Superlative Nintendo Entertainment System
Superlatives are interesting things. Even though most reduce down to simply “better” or “best”, countless hundreds have become mainstays of the English lexicon. Just pick up any thesaurus and take a look. Seriously, try it. Oh, and when you’re done, look up the word “lexicon”. You know what it means? Thesaurus. I know, right? It’s all so meta. So meta in fact, it’s beyond meta. Fun fact: Meta comes from a Greek root meaning “beyond”. What does all this have to do with the Super Nintendo you ask? You’ve got some nerve mister.
One day, way back in the summer of 1986, my friend Franklin called me and said he had just got something called a “Nine Ten Doetainment Sister” for his birthday and that he wanted me to come over and “play it”. I had no idea what he was talking about. I assumed Franklin was high (again) and was seeing ‘skin spiders’ (again). But you know Franklin, what a nut. Anyway, I didn’t really have any friends and I was intrigued at this whole ‘Doetainment Sisters’ idea. So over I went. Once there, I discovered two things: 1) Franklins’ parents had actually got him a “Nintendo Entertainment System” for his birthday and, 2) Franklin wasn’t high at all. He was drunk. Very, very drunk. Seriously kids, stay in school.

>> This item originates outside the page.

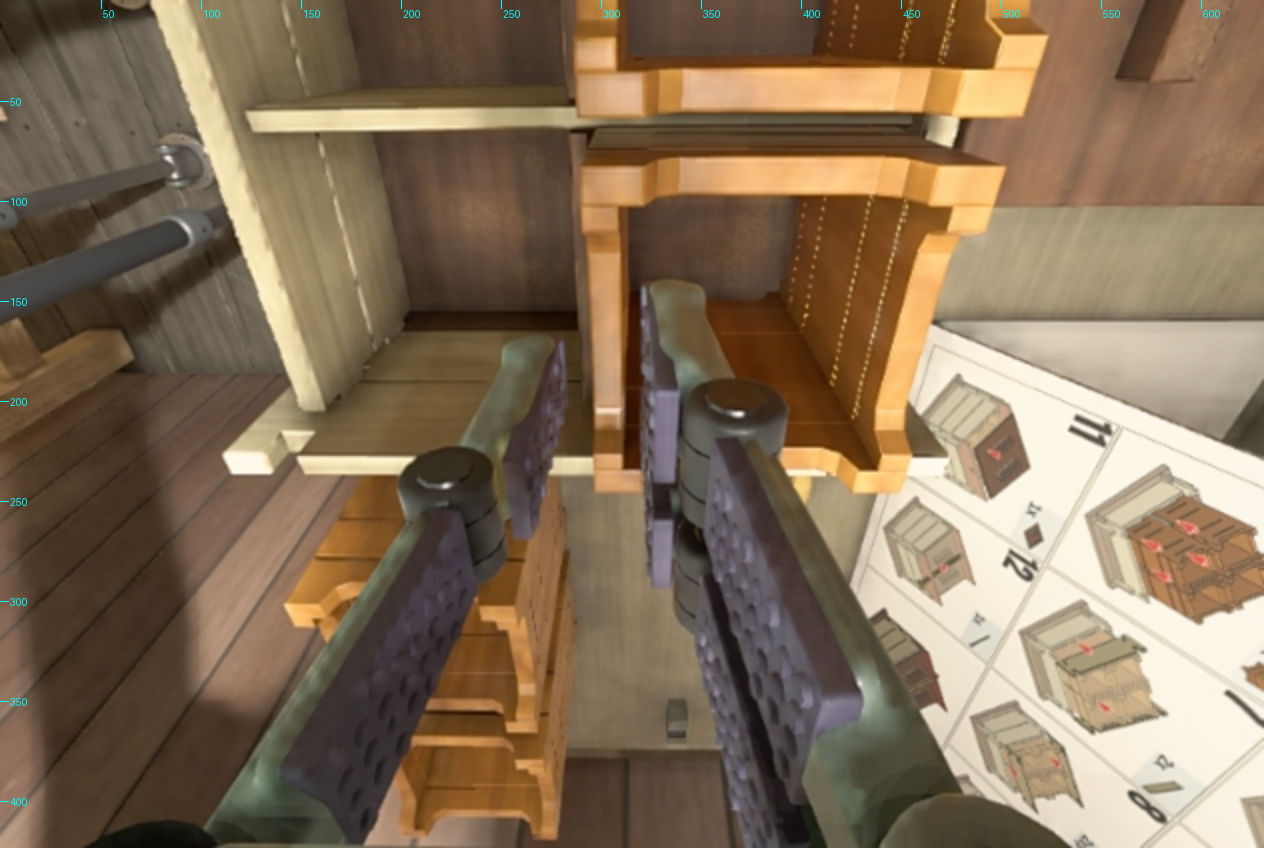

That summer Franklin and I played his NES (a term I just invented just now) until school started. I remember it well. There were so many games. My favorite? It was a tie. Between all of them. I found it to be an amazing toy game system. It was better than an Odyssey, taped to the back of a ColecoVision, stapled to an Atari 2600. But as often happens, time passed and Franklin and his NES (mostly the latter) grew apart. Little did I know at the time, but the best was yet to come.
Flash forward to 1991. Now I was eighteen and out on my own. I had my own apartment, my own car, and climbing the corporate ladder at OfficeMax (and by ‘corporate ladder’ I mean actual ladders…usually carrying boxes of 3-ring binders or Sharpies). I was all grown up and eager to assert my newly found adulthood. So I did what any mature, responsible adult would do: I headed down to Toys “R” Us and bought my very own Nintendo.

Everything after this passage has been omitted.